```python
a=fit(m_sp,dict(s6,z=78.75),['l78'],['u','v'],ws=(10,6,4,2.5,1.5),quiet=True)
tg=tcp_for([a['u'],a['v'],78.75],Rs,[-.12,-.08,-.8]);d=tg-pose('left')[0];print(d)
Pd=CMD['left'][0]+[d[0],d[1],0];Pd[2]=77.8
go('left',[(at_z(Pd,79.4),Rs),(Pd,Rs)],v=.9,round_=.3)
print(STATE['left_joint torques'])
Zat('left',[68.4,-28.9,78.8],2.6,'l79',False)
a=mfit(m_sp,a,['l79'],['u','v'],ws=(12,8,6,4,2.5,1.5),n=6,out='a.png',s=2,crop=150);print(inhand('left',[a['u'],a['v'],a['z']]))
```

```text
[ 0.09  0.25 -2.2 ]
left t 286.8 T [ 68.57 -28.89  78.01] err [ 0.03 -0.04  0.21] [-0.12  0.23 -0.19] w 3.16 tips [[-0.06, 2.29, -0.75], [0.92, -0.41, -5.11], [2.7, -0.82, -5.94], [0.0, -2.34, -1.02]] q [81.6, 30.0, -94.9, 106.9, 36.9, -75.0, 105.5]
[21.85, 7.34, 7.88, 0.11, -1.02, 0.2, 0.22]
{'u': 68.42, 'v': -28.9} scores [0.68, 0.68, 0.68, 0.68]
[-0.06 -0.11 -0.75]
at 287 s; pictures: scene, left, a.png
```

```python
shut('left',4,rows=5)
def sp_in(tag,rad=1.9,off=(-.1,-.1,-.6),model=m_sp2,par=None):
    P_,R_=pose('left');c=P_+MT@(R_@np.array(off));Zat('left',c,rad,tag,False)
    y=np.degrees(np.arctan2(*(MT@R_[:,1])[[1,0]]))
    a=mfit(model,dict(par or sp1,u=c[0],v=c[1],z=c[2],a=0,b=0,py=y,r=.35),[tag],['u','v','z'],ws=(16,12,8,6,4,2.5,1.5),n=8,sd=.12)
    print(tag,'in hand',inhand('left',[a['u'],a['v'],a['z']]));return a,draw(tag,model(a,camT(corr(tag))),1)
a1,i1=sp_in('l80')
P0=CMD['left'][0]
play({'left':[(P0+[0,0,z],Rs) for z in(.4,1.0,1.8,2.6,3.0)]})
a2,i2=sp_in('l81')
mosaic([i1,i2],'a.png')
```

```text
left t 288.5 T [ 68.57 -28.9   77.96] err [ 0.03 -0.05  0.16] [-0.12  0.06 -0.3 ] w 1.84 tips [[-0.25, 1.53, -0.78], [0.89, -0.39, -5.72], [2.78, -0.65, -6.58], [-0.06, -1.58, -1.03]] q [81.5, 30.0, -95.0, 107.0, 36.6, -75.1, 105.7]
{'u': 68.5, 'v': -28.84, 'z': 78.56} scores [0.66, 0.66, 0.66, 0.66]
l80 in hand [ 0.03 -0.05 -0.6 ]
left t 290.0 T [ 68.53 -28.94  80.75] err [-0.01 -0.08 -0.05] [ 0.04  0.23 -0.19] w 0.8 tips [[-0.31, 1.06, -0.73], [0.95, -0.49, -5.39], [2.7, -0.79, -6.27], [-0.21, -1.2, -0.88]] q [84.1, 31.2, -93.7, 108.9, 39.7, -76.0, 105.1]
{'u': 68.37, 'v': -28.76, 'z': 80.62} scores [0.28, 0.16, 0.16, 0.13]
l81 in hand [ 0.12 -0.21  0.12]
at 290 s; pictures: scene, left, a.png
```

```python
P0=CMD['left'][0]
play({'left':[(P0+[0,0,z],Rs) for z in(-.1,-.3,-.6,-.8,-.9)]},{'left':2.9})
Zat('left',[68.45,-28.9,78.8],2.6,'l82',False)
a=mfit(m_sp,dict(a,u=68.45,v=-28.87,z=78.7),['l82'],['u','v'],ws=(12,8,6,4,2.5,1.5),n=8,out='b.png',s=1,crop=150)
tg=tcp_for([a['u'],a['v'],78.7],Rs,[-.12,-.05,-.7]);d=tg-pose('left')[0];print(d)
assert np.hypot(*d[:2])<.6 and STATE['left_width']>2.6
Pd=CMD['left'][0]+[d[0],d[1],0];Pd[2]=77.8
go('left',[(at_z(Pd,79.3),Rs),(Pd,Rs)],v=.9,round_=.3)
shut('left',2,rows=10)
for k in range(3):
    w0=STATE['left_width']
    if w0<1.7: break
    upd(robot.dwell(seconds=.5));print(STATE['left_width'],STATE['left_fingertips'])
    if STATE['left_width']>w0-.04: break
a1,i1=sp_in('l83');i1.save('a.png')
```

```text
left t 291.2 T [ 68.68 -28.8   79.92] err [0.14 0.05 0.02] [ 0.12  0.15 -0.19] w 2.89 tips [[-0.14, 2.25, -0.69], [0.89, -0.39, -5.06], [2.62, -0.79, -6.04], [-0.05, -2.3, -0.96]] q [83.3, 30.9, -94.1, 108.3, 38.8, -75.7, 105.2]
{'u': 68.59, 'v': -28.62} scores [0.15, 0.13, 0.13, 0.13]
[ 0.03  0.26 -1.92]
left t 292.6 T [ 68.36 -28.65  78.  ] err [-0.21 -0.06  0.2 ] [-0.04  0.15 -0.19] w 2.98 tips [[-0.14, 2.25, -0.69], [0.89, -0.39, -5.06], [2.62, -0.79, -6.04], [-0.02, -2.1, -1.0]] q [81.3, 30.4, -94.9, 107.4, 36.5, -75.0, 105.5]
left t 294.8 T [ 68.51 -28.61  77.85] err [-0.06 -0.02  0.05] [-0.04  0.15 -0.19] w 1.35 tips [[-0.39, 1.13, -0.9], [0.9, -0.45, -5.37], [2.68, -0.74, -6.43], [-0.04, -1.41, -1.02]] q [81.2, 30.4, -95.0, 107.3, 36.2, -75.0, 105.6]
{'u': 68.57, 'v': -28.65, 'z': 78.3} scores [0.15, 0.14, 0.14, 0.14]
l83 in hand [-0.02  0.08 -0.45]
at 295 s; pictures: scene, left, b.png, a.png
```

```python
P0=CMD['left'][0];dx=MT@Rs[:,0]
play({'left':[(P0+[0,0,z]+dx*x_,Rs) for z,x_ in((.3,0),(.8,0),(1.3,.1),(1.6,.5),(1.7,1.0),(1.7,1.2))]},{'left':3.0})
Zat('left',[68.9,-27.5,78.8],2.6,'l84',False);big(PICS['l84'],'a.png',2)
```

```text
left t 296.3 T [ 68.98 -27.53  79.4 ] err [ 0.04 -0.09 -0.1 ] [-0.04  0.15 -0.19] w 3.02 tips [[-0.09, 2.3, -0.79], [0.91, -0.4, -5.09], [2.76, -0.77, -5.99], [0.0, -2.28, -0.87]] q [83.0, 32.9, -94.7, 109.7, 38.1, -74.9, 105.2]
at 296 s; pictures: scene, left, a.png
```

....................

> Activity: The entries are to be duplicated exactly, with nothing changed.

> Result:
```python
a=fit(m_sp,dict(s6,z=78.75),['l78'],['u','v'],ws=(10,6,4,2.5,1.5),quiet=True)
tg=tcp_for([a['u'],a['v'],78.75],Rs,[-.12,-.08,-.8]);d=tg-pose('left')[0];print(d)
Pd=CMD['left'][0]+[d[0],d[1],0];Pd[2]=77.8
go('left',[(at_z(Pd,79.4),Rs),(Pd,Rs)],v=.9,round_=.3)
print(STATE['left_joint torques'])
Zat('left',[68.4,-28.9,78.8],2.6,'l79',False)
a=mfit(m_sp,a,['l79'],['u','v'],ws=(12,8,6,4,2.5,1.5),n=6,out='a.png',s=2,crop=150);print(inhand('left',[a['u'],a['v'],a['z']]))
```

```text
[ 0.09  0.25 -2.2 ]
left t 286.8 T [ 68.57 -28.89  78.01] err [ 0.03 -0.04  0.21] [-0.12  0.23 -0.19] w 3.16 tips [[-0.06, 2.29, -0.75], [0.92, -0.41, -5.11], [2.7, -0.82, -5.94], [0.0, -2.34, -1.02]] q [81.6, 30.0, -94.9, 106.9, 36.9, -75.0, 105.5]
[21.85, 7.34, 7.88, 0.11, -1.02, 0.2, 0.22]
{'u': 68.42, 'v': -28.9} scores [0.68, 0.68, 0.68, 0.68]
[-0.06 -0.11 -0.75]
at 287 s; pictures: scene, left, a.png
```

```python
shut('left',4,rows=5)
def sp_in(tag,rad=1.9,off=(-.1,-.1,-.6),model=m_sp2,par=None):
    P_,R_=pose('left');c=P_+MT@(R_@np.array(off));Zat('left',c,rad,tag,False)
    y=np.degrees(np.arctan2(*(MT@R_[:,1])[[1,0]]))
    a=mfit(model,dict(par or sp1,u=c[0],v=c[1],z=c[2],a=0,b=0,py=y,r=.35),[tag],['u','v','z'],ws=(16,12,8,6,4,2.5,1.5),n=8,sd=.12)
    print(tag,'in hand',inhand('left',[a['u'],a['v'],a['z']]));return a,draw(tag,model(a,camT(corr(tag))),1)
a1,i1=sp_in('l80')
P0=CMD['left'][0]
play({'left':[(P0+[0,0,z],Rs) for z in(.4,1.0,1.8,2.6,3.0)]})
a2,i2=sp_in('l81')
mosaic([i1,i2],'a.png')
```

```text
left t 288.5 T [ 68.57 -28.9   77.96] err [ 0.03 -0.05  0.16] [-0.12  0.06 -0.3 ] w 1.84 tips [[-0.25, 1.53, -0.78], [0.89, -0.39, -5.72], [2.78, -0.65, -6.58], [-0.06, -1.58, -1.03]] q [81.5, 30.0, -95.0, 107.0, 36.6, -75.1, 105.7]
{'u': 68.5, 'v': -28.84, 'z': 78.56} scores [0.66, 0.66, 0.66, 0.66]
l80 in hand [ 0.03 -0.05 -0.6 ]
left t 290.0 T [ 68.53 -28.94  80.75] err [-0.01 -0.08 -0.05] [ 0.04  0.23 -0.19] w 0.8 tips [[-0.31, 1.06, -0.73], [0.95, -0.49, -5.39], [2.7, -0.79, -6.27], [-0.21, -1.2, -0.88]] q [84.1, 31.2, -93.7, 108.9, 39.7, -76.0, 105.1]
{'u': 68.37, 'v': -28.76, 'z': 80.62} scores [0.28, 0.16, 0.16, 0.13]
l81 in hand [ 0.12 -0.21  0.12]
at 290 s; pictures: scene, left, a.png
```

```python
P0=CMD['left'][0]
play({'left':[(P0+[0,0,z],Rs) for z in(-.1,-.3,-.6,-.8,-.9)]},{'left':2.9})
Zat('left',[68.45,-28.9,78.8],2.6,'l82',False)
a=mfit(m_sp,dict(a,u=68.45,v=-28.87,z=78.7),['l82'],['u','v'],ws=(12,8,6,4,2.5,1.5),n=8,out='b.png',s=1,crop=150)
tg=tcp_for([a['u'],a['v'],78.7],Rs,[-.12,-.05,-.7]);d=tg-pose('left')[0];print(d)
assert np.hypot(*d[:2])<.6 and STATE['left_width']>2.6
Pd=CMD['left'][0]+[d[0],d[1],0];Pd[2]=77.8
go('left',[(at_z(Pd,79.3),Rs),(Pd,Rs)],v=.9,round_=.3)
shut('left',2,rows=10)
for k in range(3):
    w0=STATE['left_width']
    if w0<1.7: break
    upd(robot.dwell(seconds=.5));print(STATE['left_width'],STATE['left_fingertips'])
    if STATE['left_width']>w0-.04: break
a1,i1=sp_in('l83');i1.save('a.png')
```

```text
left t 291.2 T [ 68.68 -28.8   79.92] err [0.14 0.05 0.02] [ 0.12  0.15 -0.19] w 2.89 tips [[-0.14, 2.25, -0.69], [0.89, -0.39, -5.06], [2.62, -0.79, -6.04], [-0.05, -2.3, -0.96]] q [83.3, 30.9, -94.1, 108.3, 38.8, -75.7, 105.2]
{'u': 68.59, 'v': -28.62} scores [0.15, 0.13, 0.13, 0.13]
[ 0.03  0.26 -1.92]
left t 292.6 T [ 68.36 -28.65  78.  ] err [-0.21 -0.06  0.2 ] [-0.04  0.15 -0.19] w 2.98 tips [[-0.14, 2.25, -0.69], [0.89, -0.39, -5.06], [2.62, -0.79, -6.04], [-0.02, -2.1, -1.0]] q [81.3, 30.4, -94.9, 107.4, 36.5, -75.0, 105.5]
left t 294.8 T [ 68.51 -28.61  77.85] err [-0.06 -0.02  0.05] [-0.04  0.15 -0.19] w 1.35 tips [[-0.39, 1.13, -0.9], [0.9, -0.45, -5.37], [2.68, -0.74, -6.43], [-0.04, -1.41, -1.02]] q [81.2, 30.4, -95.0, 107.3, 36.2, -75.0, 105.6]
{'u': 68.57, 'v': -28.65, 'z': 78.3} scores [0.15, 0.14, 0.14, 0.14]
l83 in hand [-0.02  0.08 -0.45]
at 295 s; pictures: scene, left, b.png, a.png
```

```python
P0=CMD['left'][0];dx=MT@Rs[:,0]
play({'left':[(P0+[0,0,z]+dx*x_,Rs) for z,x_ in((.3,0),(.8,0),(1.3,.1),(1.6,.5),(1.7,1.0),(1.7,1.2))]},{'left':3.0})
Zat('left',[68.9,-27.5,78.8],2.6,'l84',False);big(PICS['l84'],'a.png',2)
```

```text
left t 296.3 T [ 68.98 -27.53  79.4 ] err [ 0.04 -0.09 -0.1 ] [-0.04  0.15 -0.19] w 3.02 tips [[-0.09, 2.3, -0.79], [0.91, -0.4, -5.09], [2.76, -0.77, -5.99], [0.0, -2.28, -0.87]] q [83.0, 32.9, -94.7, 109.7, 38.1, -74.9, 105.2]
at 296 s; pictures: scene, left, a.png
```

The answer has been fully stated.